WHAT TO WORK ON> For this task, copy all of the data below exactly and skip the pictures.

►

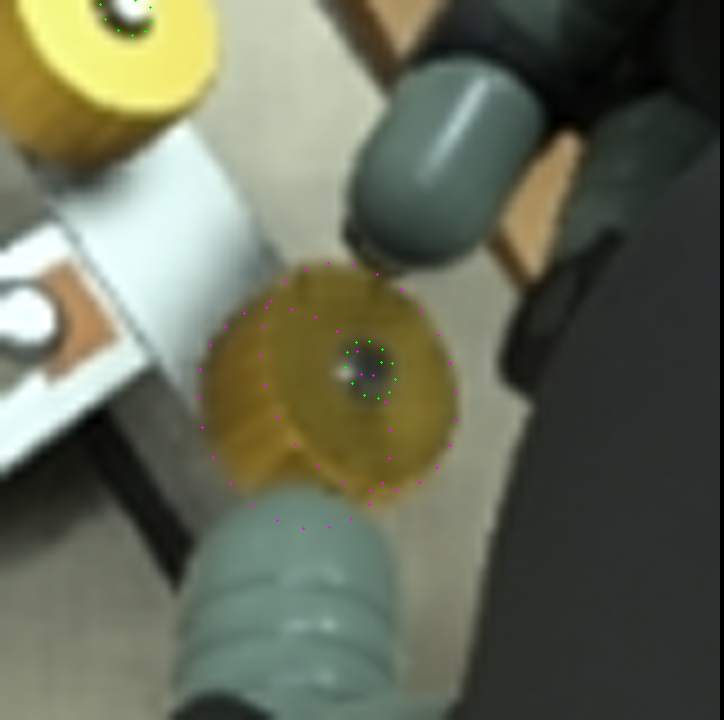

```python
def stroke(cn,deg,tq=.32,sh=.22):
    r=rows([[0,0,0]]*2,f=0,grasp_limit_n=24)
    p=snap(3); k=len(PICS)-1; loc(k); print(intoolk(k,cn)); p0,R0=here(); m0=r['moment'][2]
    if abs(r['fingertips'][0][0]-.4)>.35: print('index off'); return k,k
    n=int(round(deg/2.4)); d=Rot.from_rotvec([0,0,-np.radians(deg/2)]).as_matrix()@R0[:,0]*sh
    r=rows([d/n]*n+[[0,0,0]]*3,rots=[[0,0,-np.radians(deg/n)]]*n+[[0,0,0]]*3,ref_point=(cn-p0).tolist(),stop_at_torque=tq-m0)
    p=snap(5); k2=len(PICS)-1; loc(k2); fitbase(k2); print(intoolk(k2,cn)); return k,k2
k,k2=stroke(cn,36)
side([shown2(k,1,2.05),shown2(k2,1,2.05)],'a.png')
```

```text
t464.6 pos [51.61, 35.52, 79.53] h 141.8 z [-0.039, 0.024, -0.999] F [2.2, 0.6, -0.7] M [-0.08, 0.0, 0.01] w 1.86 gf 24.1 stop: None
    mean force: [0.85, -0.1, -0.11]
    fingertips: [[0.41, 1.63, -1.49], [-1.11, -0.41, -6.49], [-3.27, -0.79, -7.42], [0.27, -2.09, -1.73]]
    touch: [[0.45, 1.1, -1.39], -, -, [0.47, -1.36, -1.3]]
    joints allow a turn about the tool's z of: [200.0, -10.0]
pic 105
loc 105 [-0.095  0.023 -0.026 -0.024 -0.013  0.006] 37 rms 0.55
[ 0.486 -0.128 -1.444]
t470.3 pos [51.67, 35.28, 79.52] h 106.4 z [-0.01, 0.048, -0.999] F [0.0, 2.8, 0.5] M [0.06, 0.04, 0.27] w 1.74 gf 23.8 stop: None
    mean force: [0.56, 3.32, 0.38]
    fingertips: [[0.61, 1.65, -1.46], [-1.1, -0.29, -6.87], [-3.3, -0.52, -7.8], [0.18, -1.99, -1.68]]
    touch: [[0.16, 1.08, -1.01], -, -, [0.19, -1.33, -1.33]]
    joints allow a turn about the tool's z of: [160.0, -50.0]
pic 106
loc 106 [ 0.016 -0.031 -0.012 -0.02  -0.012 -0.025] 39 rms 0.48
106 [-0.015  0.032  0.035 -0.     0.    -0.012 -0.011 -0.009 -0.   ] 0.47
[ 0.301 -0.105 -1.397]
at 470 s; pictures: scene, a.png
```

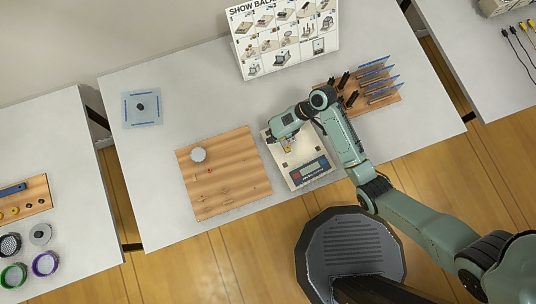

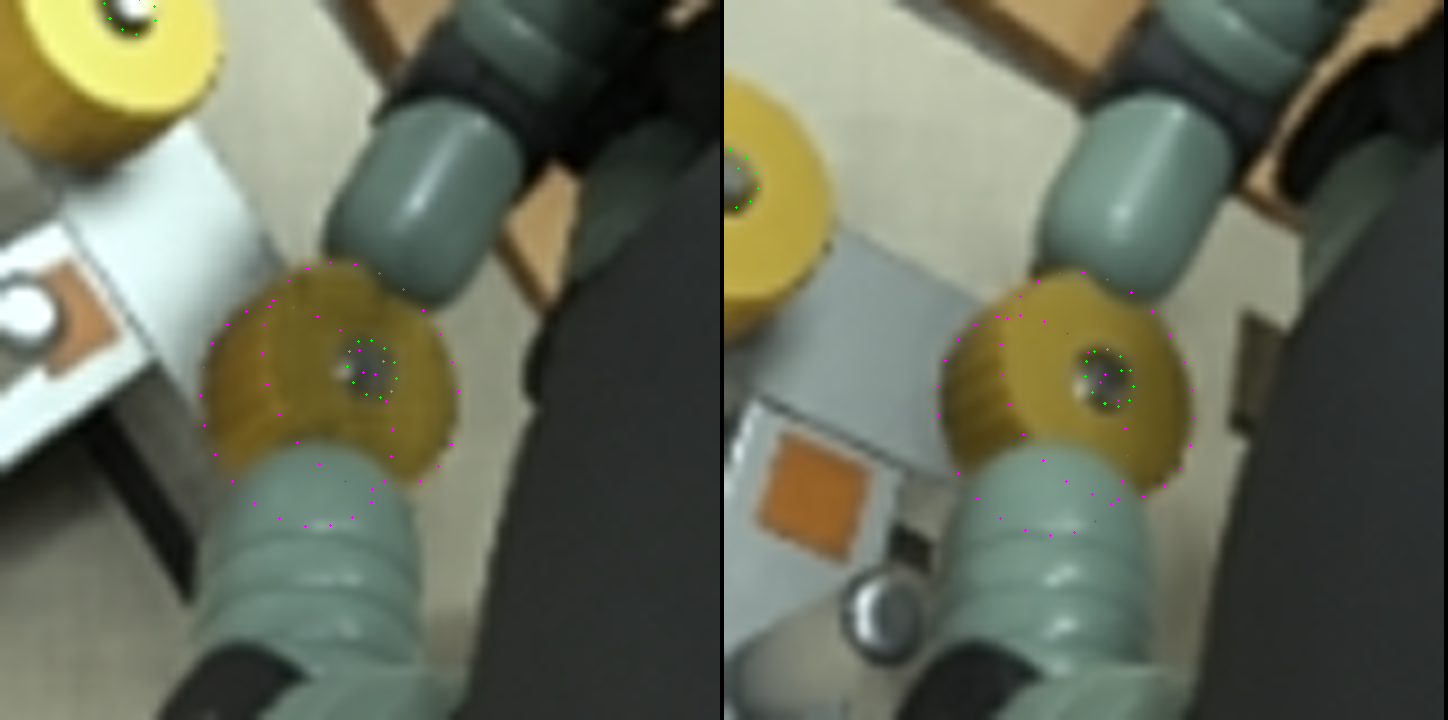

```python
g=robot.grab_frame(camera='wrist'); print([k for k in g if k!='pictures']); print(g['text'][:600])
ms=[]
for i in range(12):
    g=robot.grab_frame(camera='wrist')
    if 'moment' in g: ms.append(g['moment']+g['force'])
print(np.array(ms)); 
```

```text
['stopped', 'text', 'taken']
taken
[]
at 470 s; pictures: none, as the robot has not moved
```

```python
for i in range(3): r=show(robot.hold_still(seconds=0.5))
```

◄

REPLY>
```python
def stroke(cn,deg,tq=.32,sh=.22):
    r=rows([[0,0,0]]*2,f=0,grasp_limit_n=24)
    p=snap(3); k=len(PICS)-1; loc(k); print(intoolk(k,cn)); p0,R0=here(); m0=r['moment'][2]
    if abs(r['fingertips'][0][0]-.4)>.35: print('index off'); return k,k
    n=int(round(deg/2.4)); d=Rot.from_rotvec([0,0,-np.radians(deg/2)]).as_matrix()@R0[:,0]*sh
    r=rows([d/n]*n+[[0,0,0]]*3,rots=[[0,0,-np.radians(deg/n)]]*n+[[0,0,0]]*3,ref_point=(cn-p0).tolist(),stop_at_torque=tq-m0)
    p=snap(5); k2=len(PICS)-1; loc(k2); fitbase(k2); print(intoolk(k2,cn)); return k,k2
k,k2=stroke(cn,36)
side([shown2(k,1,2.05),shown2(k2,1,2.05)],'a.png')
```

```text
t464.6 pos [51.61, 35.52, 79.53] h 141.8 z [-0.039, 0.024, -0.999] F [2.2, 0.6, -0.7] M [-0.08, 0.0, 0.01] w 1.86 gf 24.1 stop: None
    mean force: [0.85, -0.1, -0.11]
    fingertips: [[0.41, 1.63, -1.49], [-1.11, -0.41, -6.49], [-3.27, -0.79, -7.42], [0.27, -2.09, -1.73]]
    touch: [[0.45, 1.1, -1.39], -, -, [0.47, -1.36, -1.3]]
    joints allow a turn about the tool's z of: [200.0, -10.0]
pic 105
loc 105 [-0.095  0.023 -0.026 -0.024 -0.013  0.006] 37 rms 0.55
[ 0.486 -0.128 -1.444]
t470.3 pos [51.67, 35.28, 79.52] h 106.4 z [-0.01, 0.048, -0.999] F [0.0, 2.8, 0.5] M [0.06, 0.04, 0.27] w 1.74 gf 23.8 stop: None
    mean force: [0.56, 3.32, 0.38]
    fingertips: [[0.61, 1.65, -1.46], [-1.1, -0.29, -6.87], [-3.3, -0.52, -7.8], [0.18, -1.99, -1.68]]
    touch: [[0.16, 1.08, -1.01], -, -, [0.19, -1.33, -1.33]]
    joints allow a turn about the tool's z of: [160.0, -50.0]
pic 106
loc 106 [ 0.016 -0.031 -0.012 -0.02  -0.012 -0.025] 39 rms 0.48
106 [-0.015  0.032  0.035 -0.     0.    -0.012 -0.011 -0.009 -0.   ] 0.47
[ 0.301 -0.105 -1.397]
at 470 s; pictures: scene, a.png
```



```python
g=robot.grab_frame(camera='wrist'); print([k for k in g if k!='pictures']); print(g['text'][:600])
ms=[]
for i in range(12):
    g=robot.grab_frame(camera='wrist')
    if 'moment' in g: ms.append(g['moment']+g['force'])
print(np.array(ms)); 
```

```text
['stopped', 'text', 'taken']
taken
[]
at 470 s; pictures: none, as the robot has not moved
```

```python
for i in range(3): r=show(robot.hold_still(seconds=0.5))
```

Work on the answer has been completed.